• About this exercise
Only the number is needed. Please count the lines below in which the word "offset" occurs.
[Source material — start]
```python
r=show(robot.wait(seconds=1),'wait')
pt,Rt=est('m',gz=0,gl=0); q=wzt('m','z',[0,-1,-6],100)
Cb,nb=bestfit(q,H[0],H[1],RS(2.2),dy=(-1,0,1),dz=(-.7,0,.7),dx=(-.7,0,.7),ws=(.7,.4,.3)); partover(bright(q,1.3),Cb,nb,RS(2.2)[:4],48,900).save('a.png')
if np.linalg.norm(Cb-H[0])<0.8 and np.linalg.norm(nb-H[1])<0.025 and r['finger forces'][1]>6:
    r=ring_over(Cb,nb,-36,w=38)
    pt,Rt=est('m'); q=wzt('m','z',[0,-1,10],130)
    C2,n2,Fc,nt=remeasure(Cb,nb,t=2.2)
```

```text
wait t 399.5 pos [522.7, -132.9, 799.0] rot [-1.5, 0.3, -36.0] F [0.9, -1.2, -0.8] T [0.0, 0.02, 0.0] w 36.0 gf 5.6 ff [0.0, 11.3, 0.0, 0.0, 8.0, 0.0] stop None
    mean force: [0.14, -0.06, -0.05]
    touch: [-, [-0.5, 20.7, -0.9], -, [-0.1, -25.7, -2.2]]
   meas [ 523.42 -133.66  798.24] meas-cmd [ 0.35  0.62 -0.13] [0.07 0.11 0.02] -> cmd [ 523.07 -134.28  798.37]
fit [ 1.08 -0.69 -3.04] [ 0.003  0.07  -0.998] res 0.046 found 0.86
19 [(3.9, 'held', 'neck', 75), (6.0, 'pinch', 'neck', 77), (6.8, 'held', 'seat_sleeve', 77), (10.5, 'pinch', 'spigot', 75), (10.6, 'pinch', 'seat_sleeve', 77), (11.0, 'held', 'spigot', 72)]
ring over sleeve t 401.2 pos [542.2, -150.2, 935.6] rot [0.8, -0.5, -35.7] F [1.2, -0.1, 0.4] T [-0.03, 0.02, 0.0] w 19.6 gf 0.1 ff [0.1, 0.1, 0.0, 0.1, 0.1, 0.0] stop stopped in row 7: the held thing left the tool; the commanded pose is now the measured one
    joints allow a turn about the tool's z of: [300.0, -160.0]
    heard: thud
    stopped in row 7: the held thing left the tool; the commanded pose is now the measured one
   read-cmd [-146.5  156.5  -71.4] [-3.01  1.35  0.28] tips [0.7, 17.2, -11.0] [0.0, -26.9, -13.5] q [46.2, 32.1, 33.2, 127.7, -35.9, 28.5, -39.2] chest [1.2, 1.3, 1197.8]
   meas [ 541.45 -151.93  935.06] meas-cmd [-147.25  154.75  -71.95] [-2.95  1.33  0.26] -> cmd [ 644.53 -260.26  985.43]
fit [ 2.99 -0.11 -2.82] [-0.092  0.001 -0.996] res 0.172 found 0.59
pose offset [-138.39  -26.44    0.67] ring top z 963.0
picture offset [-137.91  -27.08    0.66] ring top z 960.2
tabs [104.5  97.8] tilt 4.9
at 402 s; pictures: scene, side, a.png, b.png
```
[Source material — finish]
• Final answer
2